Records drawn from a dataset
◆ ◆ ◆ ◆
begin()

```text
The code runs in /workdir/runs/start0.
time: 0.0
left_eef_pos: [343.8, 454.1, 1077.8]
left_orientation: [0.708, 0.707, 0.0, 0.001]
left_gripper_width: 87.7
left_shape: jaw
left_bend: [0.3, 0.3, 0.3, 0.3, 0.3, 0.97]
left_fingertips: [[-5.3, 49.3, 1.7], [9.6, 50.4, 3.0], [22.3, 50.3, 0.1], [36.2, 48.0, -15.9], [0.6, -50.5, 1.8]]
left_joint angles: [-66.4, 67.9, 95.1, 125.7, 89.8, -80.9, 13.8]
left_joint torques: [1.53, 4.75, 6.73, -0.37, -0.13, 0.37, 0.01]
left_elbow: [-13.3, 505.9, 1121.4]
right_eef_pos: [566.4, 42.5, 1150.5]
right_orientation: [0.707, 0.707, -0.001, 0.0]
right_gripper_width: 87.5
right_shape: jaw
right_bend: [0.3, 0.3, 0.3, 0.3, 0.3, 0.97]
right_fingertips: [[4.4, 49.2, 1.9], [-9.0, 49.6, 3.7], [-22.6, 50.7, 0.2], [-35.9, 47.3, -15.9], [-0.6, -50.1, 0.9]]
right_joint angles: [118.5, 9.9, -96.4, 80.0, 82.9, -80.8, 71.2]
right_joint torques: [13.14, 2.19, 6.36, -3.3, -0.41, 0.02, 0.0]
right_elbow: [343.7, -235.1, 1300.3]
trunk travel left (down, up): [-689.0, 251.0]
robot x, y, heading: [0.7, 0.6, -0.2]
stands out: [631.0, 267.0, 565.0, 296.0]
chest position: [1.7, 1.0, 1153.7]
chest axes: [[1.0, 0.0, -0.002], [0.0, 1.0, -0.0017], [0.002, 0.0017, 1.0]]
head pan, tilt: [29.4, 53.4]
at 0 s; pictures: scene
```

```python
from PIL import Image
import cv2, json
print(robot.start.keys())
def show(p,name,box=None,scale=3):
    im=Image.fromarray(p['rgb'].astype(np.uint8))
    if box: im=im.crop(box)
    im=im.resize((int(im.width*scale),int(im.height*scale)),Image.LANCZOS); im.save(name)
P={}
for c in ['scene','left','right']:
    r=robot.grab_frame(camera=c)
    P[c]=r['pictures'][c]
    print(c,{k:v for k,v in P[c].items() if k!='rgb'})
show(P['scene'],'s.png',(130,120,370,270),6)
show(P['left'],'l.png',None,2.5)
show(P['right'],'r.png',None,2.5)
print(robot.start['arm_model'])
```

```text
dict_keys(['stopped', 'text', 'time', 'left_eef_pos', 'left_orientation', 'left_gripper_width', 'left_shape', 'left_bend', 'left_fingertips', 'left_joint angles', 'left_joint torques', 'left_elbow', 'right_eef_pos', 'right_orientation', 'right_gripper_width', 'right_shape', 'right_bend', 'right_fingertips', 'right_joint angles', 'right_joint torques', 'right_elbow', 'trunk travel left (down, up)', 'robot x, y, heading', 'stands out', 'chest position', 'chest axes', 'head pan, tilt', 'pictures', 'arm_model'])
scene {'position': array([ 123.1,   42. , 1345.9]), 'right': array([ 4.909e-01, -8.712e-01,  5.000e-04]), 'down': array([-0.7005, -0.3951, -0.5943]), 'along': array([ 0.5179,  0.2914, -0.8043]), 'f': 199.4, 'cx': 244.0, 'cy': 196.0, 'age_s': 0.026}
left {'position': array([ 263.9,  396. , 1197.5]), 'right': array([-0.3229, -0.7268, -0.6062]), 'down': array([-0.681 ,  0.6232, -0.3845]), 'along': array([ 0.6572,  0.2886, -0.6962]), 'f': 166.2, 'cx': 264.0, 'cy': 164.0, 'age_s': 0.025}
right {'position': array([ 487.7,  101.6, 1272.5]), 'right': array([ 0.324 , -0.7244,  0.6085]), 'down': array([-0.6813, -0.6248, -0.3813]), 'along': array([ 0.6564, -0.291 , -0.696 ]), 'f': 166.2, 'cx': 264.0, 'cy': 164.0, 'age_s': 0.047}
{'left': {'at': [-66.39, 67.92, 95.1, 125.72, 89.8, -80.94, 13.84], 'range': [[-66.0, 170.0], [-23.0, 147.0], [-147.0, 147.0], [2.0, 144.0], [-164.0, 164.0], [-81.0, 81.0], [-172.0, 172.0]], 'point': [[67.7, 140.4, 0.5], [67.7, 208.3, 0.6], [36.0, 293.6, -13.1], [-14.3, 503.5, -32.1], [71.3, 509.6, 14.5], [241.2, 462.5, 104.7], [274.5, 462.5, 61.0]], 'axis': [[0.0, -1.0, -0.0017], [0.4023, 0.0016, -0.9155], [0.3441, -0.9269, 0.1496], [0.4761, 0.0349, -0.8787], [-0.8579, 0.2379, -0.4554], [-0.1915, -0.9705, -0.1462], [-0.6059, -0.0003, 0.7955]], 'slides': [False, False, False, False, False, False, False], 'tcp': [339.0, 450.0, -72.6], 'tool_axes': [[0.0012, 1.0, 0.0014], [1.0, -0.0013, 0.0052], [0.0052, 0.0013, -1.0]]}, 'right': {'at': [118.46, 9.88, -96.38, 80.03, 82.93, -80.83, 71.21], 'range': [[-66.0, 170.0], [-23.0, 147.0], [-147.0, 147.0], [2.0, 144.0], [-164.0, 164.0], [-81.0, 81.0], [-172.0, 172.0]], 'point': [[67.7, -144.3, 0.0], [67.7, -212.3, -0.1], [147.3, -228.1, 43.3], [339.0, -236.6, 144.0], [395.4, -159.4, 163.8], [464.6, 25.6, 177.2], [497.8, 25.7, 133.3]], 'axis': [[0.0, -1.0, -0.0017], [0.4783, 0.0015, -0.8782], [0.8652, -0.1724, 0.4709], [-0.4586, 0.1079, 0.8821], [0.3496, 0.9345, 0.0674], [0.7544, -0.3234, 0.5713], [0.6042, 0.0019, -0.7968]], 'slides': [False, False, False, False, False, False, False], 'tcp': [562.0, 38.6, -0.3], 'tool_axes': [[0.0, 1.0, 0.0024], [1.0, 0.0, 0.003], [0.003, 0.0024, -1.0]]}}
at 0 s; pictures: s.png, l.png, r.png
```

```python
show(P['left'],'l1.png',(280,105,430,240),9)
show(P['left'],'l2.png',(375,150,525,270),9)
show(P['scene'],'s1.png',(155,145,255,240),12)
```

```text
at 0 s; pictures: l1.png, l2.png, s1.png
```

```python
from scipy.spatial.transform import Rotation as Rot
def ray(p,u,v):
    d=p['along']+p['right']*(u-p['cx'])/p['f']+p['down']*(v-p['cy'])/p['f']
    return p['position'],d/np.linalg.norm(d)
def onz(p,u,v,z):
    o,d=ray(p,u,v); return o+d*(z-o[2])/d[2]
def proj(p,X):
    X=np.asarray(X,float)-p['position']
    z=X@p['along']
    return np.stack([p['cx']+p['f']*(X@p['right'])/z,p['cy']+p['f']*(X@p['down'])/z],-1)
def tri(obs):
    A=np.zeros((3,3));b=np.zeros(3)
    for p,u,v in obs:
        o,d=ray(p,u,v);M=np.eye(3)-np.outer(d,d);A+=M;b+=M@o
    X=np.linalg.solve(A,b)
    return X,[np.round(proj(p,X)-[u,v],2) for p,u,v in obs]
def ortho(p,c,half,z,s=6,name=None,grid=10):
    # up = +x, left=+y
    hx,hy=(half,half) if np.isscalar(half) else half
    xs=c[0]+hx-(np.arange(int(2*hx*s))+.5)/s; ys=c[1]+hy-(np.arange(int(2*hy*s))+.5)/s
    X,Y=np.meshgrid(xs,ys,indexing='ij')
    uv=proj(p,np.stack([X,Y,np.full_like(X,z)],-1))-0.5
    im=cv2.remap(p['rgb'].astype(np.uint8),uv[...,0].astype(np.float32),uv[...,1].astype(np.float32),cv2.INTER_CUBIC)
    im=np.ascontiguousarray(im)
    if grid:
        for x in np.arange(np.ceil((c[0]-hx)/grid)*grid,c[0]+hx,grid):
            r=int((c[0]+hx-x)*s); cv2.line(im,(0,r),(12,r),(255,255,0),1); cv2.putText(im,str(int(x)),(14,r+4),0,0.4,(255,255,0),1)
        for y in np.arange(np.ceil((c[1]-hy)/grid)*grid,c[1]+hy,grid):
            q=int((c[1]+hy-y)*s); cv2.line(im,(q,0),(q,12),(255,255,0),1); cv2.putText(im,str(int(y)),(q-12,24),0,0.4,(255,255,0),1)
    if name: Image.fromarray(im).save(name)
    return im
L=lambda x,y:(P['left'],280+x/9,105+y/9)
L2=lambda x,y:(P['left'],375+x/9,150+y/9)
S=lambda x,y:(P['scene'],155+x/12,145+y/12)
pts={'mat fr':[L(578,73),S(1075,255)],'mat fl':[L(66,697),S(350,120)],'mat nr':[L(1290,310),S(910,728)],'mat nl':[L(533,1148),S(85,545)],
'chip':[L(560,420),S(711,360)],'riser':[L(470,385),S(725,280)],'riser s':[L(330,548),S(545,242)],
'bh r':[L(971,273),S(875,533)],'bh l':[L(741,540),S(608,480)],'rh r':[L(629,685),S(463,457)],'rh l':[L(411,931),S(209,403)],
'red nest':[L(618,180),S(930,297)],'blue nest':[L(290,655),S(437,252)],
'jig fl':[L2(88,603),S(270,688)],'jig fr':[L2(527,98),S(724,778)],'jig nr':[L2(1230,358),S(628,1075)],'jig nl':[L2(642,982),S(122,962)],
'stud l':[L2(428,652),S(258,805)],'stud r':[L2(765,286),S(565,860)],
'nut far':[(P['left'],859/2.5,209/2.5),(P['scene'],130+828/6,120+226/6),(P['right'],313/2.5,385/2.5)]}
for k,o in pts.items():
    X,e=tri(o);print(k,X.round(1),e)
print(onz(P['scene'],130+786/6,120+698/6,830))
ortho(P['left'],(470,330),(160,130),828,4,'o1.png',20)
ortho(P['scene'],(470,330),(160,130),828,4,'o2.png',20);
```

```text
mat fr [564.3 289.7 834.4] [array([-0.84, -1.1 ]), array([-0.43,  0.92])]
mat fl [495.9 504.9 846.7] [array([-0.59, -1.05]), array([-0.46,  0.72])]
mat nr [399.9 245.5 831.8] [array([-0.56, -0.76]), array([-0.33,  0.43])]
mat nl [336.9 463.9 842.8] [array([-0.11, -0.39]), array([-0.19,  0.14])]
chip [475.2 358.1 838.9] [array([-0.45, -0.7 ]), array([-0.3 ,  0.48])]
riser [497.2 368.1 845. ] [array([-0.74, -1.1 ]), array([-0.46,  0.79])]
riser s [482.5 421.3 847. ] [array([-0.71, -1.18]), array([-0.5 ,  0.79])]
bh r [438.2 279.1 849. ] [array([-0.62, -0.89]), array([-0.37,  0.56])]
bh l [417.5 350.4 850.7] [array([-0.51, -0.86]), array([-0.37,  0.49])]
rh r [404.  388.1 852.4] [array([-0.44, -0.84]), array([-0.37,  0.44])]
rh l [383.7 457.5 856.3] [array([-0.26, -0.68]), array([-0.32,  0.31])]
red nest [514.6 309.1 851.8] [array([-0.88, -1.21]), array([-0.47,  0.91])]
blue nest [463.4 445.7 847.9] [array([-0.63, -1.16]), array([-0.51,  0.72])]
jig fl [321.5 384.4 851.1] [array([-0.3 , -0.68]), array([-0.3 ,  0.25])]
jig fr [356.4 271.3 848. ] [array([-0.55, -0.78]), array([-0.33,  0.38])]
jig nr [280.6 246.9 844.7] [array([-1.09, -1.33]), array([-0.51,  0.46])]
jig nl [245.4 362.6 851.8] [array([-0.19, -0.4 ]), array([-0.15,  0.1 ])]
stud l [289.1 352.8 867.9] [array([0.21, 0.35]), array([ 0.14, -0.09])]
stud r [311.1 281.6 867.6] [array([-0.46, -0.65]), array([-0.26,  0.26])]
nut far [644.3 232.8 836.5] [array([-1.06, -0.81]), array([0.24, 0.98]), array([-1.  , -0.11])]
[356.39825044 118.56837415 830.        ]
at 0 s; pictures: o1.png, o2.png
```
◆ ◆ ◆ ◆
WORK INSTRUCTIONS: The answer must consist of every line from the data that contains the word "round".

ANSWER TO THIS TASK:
    return X,[np.round(proj(p,X)-[u,v],2) for p,u,v in obs]
    X,e=tri(o);print(k,X.round(1),e)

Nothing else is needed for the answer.